Флинт отправил ее к себе в спальню, словно она была ребенком, которого следует время от времени наказывать. Дейн была возмущена до глубины души.

– Ты ничего не должна моей матери, – гневно сказал он. – У тебя есть обязательства только по отношению ко мне. Когда ужин закончен, моя жена должна немедленно подниматься в спальню и снимать с себя все – до последней тряпки. И ждать меня.

– В самом деле? Может, это ты должен послушно бежать в спальню и, раздевшись догола, ждать меня?

Он ничего не ответил и вышел, уверенный в том, что она поступит так, как ей было велено.

Дейн так и поступила. Поднялась наверх и сняла одежду. Она не могла понять, то ли он поступил с ней жестоко, то ли мудро. Ожидание было пыткой после целого дня, проведенного без его ласки. Тело Дейн было как натянутая струна, оно томилось от желания оказаться в его объятиях. Но так и не дождавшись мужа, Дейн уснула.

И когда он пришел, то был тверд и горяч.

– О нет, Изабель, нет, – выдохнул Флинт, ложась рядом, лицо к лицу.

Он так сильно хотел ее, что зажал свой член у нее между бедрами и просунул в ее рот язык.

То было обладание без обладания, без движений и без разрядки, просто приятные ощущения от прикосновения его мускулистого тела и сладость его шершавого языка.

Только это, и все...

Дейн проснулась, потянулась, сжала его, обняла покрепче. Закинув ногу на его бедро, она предоставила ему доступ в рай.

И так они лежали, тело к телу, губы к губам.

Он не шевелился. Но в этой неподвижности была своя особая прелесть. В ней было что-то, предельно обостряющее ощущения.

Дейн чувствовала легкое подрагивание мышц и корня его желания. Он владел ее ртом, как муж владеет женой, в библейском смысле. Она вздрогнула при мысли об этом, наслаждение было в каждой клеточке ее существа.

Он не шевелился. Она чувствовала напряжение его воли, чувствовала, как его тело дает ей тепло, никакого поглаживания, никаких движений, просто самим фактом того, что он был в ней.

И в конечном итоге это наслаждение вылилось в поток, волной окативший ее. Одно лишь движение бедер, и волна страсти захватила и его, закружила и унесла в страну, где нет ничего, кроме чувственности.

Была глубокая ночь. В дальнем углу спальни горела керосиновая лампа. Флинт не спал. Он смотрел на Дейн. Она лежала на спине, закинув руки за голову, грудь ее была обнажена.

И, как всегда, он был тверд как камень и полон желания лишь от того, что видел.

Месть была сладка, думал он. Он пришел за ней как противник и теперь не знал, сможет ли когда-нибудь отпустить ее от себя.

В своем маленьком раю на двоих они чувствовали себя первозданными созданиями Господа, здесь между ними ничего не стояло.

Ему не надо было думать о долгах и возможной засухе, о надсмотрщиках, о сорняках.
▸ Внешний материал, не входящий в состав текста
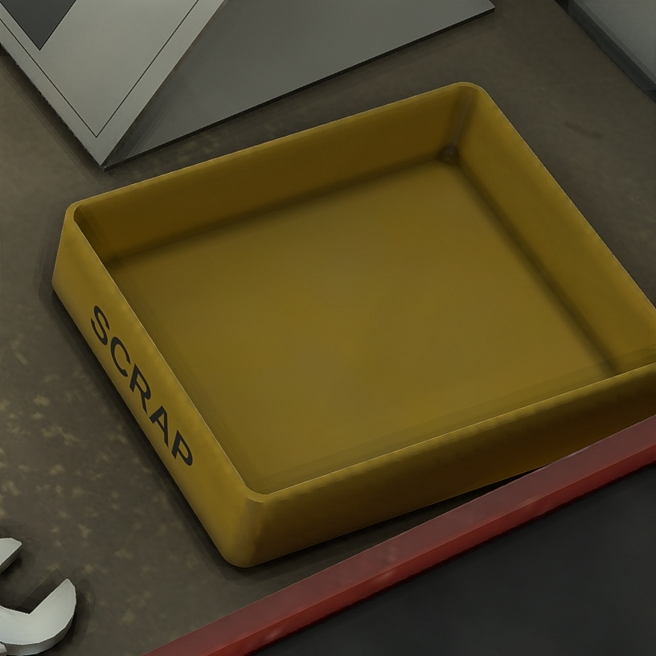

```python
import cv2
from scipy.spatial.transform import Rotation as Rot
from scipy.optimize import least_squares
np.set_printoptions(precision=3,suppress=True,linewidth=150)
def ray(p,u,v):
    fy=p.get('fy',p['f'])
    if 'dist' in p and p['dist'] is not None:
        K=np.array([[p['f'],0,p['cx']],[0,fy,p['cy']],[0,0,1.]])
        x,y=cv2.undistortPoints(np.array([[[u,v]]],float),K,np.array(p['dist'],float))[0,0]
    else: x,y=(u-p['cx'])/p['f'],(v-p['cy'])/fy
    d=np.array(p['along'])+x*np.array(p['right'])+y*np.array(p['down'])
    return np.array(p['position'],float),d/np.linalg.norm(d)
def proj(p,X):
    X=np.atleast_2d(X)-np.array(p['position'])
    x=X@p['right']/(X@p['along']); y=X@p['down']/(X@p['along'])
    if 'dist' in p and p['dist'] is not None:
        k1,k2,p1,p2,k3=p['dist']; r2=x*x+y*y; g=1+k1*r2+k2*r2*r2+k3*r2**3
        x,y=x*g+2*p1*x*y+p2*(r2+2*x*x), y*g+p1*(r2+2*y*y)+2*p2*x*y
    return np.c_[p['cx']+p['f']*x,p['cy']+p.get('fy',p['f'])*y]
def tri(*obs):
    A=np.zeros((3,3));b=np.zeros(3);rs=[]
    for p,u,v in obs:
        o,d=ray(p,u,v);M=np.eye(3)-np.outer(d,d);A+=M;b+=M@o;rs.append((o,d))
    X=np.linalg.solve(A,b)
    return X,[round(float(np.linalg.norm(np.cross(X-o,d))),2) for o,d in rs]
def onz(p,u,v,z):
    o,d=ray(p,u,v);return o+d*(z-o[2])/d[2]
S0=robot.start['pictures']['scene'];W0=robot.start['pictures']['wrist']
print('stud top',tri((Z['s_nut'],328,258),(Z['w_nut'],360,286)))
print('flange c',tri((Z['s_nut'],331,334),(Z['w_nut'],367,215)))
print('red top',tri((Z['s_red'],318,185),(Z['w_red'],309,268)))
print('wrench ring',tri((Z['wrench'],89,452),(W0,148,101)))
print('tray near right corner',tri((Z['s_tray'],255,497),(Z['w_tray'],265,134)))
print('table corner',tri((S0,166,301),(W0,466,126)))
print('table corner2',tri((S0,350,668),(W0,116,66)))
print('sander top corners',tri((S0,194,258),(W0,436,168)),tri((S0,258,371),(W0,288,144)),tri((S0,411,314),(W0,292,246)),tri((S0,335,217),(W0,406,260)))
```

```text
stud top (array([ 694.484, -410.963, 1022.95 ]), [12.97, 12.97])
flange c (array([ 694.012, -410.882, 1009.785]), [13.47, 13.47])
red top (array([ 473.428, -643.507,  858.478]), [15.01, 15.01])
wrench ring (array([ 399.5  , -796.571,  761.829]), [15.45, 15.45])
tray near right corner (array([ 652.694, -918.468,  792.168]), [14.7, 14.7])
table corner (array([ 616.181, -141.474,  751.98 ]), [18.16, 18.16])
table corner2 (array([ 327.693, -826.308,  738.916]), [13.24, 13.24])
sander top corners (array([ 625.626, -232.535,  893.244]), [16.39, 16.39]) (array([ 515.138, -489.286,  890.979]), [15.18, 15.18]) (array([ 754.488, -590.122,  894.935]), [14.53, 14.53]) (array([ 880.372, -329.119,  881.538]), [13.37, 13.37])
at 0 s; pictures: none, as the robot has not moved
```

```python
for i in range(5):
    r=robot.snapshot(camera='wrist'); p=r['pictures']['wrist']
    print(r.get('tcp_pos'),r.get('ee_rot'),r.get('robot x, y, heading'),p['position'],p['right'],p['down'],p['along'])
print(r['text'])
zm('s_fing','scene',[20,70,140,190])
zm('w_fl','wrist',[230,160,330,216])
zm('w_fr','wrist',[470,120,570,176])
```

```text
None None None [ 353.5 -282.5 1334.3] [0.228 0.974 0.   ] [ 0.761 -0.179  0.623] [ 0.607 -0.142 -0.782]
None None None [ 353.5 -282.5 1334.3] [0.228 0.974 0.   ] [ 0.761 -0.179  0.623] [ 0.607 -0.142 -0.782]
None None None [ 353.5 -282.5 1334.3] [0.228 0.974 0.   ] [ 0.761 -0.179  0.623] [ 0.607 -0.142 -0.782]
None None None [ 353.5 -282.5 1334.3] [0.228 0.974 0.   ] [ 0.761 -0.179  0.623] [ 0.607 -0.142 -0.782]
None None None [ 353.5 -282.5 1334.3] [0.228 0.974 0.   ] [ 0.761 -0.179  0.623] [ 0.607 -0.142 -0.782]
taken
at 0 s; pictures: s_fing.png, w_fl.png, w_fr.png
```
Ему не надо было оценивать мотивы и махинации, мечты и решения.

Все, в чем он нуждался, было в ней. Его любовница, его возлюбленная, его Изабель, его Ева.
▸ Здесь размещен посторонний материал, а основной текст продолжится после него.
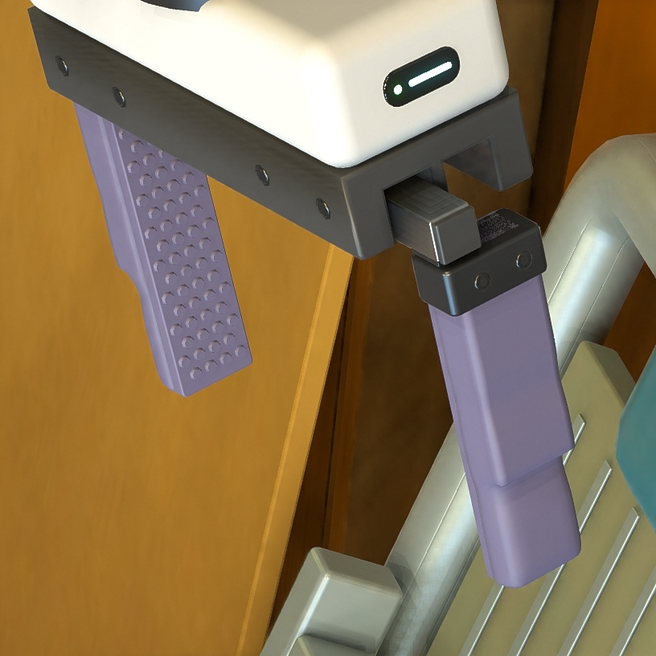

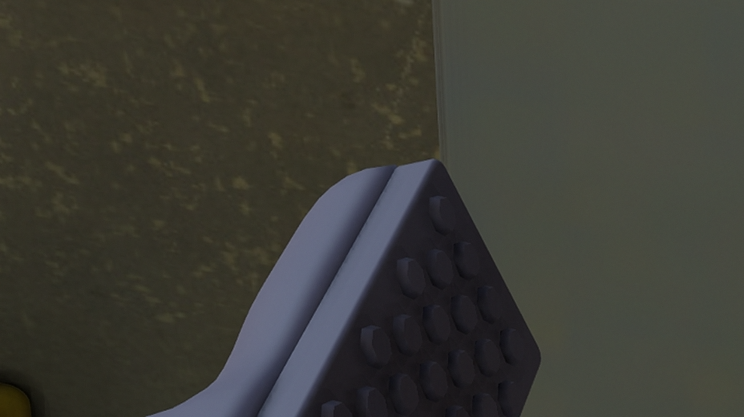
Дейн была готова принять его, она словно чувствовала желание мужа и реагировала на него неизменным и сильным возбуждением.

Сейчас игра в ожидание начнется снова. Игра, позволяющая продлить и заострить наслаждение.

Он сидел откинувшись на стуле у окна, демонстрируя свое возбуждение, она лежала в постели, томно потягиваясь и изредка призывно двигая бедрами. Но Флинт не был готов обладать ею. Он хотел лишь смотреть на нее, в то время как мог вспоминать ощущения от обладания ею, от того удовольствия, которое ей доставлял.

– Ты хочешь меня, Изабель?

– Так же сильно, как ты хочешь меня, мой сладкий, – задыхаясь, прошептала она.

– Иди сюда.

Ее тело таяло, истомленное желанием, повиновалось его воле, словно он был паша, а она – его рабыня. Дейн протянула руку и погладила его там.

– Такой твердый. Вполне готов для меня.

– Не вполне. Приготовь меня, Изабель.

Она почувствовала, как по телу пробежала волна предвкушения. Его блестящие глаза ласкали ее нагое тело. Все, что ей было нужно, – это стоять перед ним и позволять смотреть на себя, пока он не будет готов взорваться.

Но ей хотелось, чтобы он целовал ее. Дейн хотела, чтобы пальцы его ласкали ее напряженные соски, она хотела, чтобы он взорвался – прямо сейчас, и знала, как побудить его к этому.